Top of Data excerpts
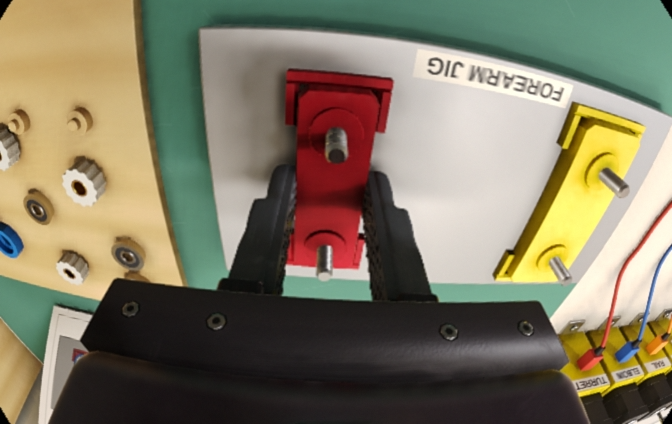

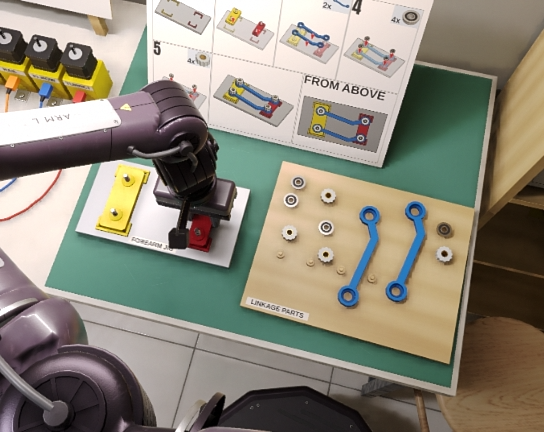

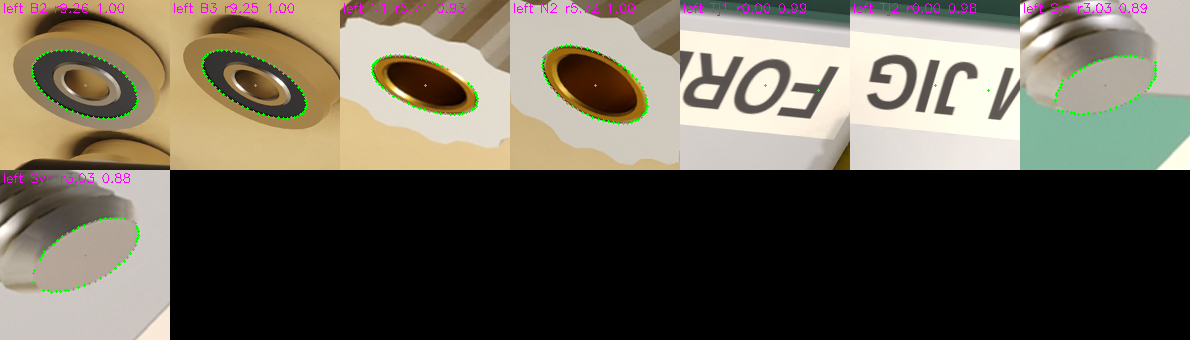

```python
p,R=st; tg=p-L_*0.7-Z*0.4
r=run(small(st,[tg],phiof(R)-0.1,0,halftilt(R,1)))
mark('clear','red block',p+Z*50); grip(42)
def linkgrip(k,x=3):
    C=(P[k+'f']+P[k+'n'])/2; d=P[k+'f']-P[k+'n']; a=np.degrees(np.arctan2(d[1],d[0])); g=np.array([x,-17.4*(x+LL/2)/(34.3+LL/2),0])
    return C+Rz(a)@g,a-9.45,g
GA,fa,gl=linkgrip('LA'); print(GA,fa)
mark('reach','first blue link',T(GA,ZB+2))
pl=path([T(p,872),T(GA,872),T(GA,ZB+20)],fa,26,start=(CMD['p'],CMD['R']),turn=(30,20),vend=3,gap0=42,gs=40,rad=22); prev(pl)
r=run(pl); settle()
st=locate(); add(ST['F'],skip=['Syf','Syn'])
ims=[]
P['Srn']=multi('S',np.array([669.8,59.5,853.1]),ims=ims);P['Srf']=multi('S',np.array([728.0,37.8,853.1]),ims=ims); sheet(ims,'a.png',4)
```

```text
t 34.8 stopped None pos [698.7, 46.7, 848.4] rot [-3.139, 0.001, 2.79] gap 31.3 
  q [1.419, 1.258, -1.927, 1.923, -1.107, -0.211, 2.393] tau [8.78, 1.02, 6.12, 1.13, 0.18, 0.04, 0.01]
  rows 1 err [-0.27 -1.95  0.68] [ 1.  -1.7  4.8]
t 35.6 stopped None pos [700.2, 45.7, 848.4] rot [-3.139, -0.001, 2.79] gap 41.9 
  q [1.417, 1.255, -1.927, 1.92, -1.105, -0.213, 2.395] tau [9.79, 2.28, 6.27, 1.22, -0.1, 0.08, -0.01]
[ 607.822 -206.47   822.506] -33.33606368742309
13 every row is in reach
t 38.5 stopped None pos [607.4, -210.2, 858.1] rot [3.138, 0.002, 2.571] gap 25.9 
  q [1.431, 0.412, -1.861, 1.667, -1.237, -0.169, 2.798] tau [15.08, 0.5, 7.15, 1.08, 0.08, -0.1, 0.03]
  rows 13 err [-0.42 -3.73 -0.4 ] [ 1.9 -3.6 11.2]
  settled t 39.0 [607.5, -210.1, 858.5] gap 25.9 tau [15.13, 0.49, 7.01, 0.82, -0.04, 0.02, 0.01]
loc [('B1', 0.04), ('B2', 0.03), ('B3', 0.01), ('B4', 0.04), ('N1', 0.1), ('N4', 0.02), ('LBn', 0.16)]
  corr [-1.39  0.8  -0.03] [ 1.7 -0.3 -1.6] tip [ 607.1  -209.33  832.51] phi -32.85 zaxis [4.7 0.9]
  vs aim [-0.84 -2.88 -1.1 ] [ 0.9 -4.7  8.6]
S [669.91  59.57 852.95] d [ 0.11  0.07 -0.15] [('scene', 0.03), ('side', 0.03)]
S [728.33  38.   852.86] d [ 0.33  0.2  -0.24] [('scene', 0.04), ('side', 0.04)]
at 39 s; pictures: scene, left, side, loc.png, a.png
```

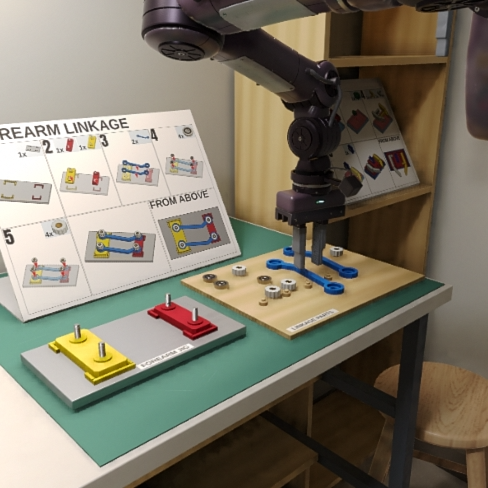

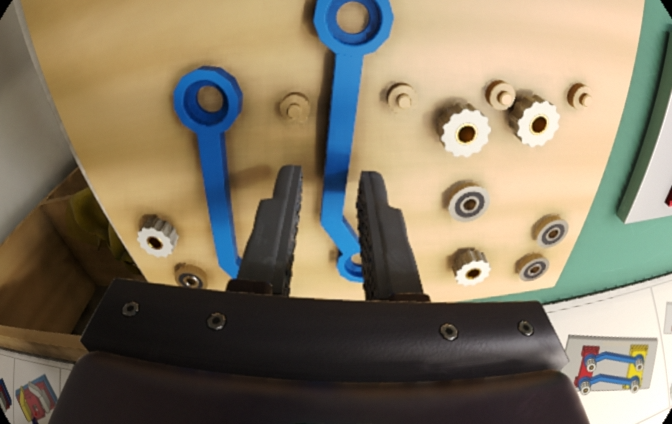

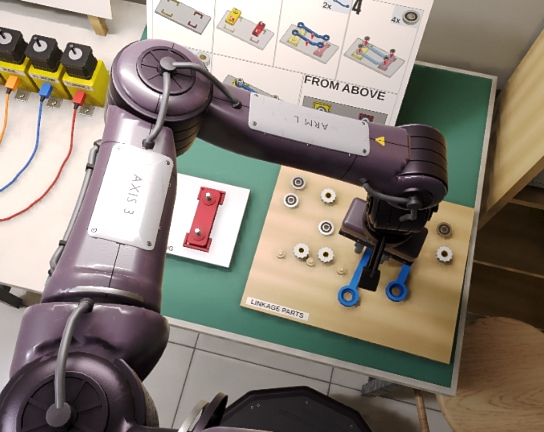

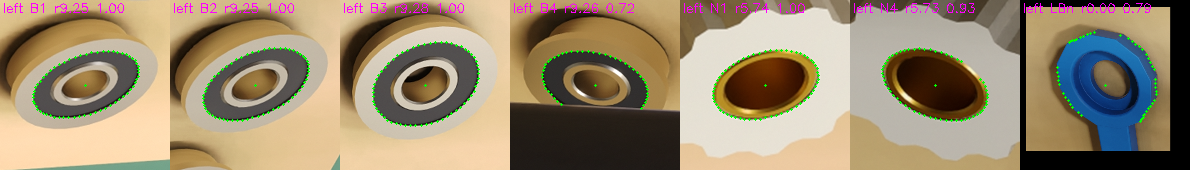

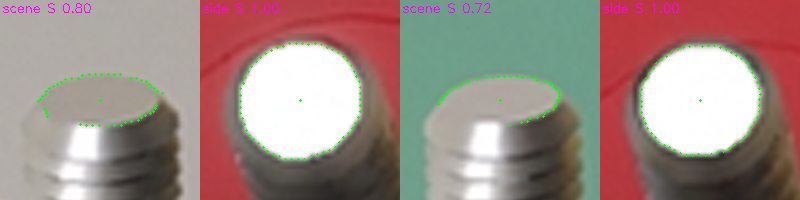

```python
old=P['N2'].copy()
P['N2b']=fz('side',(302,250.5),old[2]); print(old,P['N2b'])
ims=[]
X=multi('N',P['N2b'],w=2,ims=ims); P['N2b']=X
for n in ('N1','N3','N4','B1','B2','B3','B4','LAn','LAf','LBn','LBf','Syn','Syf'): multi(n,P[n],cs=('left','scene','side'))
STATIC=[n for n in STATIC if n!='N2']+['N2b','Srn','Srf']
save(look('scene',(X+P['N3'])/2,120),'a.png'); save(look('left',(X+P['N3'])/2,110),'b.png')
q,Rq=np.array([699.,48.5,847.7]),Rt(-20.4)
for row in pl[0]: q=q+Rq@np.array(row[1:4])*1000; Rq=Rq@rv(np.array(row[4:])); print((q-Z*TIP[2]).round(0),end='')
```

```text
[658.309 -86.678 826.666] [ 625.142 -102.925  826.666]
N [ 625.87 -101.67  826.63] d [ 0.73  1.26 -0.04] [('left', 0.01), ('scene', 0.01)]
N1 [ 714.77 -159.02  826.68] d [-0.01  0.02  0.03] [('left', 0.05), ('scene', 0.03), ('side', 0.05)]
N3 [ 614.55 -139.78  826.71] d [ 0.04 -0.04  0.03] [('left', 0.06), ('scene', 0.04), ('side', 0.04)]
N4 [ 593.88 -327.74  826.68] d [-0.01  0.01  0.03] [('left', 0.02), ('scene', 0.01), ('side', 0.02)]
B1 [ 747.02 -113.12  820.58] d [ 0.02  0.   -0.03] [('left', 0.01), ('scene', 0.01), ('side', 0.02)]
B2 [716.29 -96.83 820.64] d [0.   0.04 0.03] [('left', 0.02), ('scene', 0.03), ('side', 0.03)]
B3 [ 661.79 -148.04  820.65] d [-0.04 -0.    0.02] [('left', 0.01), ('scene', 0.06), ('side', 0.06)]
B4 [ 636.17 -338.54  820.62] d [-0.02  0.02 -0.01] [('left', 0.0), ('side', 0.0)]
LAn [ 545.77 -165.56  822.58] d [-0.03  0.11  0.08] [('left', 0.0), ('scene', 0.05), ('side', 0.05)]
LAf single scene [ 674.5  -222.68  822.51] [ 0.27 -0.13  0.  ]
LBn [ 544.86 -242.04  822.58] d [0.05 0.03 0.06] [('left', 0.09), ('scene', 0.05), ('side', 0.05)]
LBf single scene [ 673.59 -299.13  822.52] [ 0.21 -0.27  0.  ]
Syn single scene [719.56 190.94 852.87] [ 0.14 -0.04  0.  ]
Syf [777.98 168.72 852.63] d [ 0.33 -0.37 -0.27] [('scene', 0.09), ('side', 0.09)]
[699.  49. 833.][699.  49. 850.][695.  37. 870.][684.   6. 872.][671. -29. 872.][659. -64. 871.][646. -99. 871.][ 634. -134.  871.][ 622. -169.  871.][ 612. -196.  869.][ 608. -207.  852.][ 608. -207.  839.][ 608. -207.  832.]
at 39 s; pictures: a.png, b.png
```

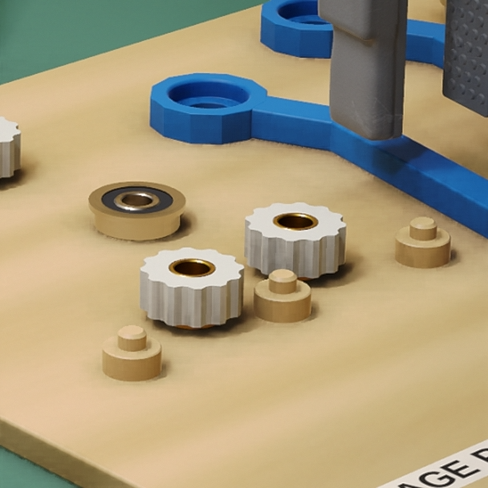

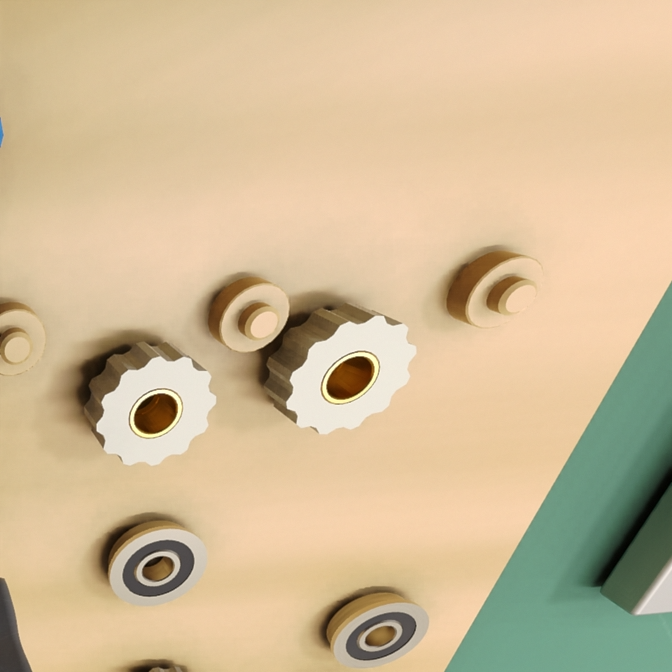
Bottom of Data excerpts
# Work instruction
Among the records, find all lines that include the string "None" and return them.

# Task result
t 34.8 stopped None pos [698.7, 46.7, 848.4] rot [-3.139, 0.001, 2.79] gap 31.3 
t 35.6 stopped None pos [700.2, 45.7, 848.4] rot [-3.139, -0.001, 2.79] gap 41.9 
t 38.5 stopped None pos [607.4, -210.2, 858.1] rot [3.138, 0.002, 2.571] gap 25.9 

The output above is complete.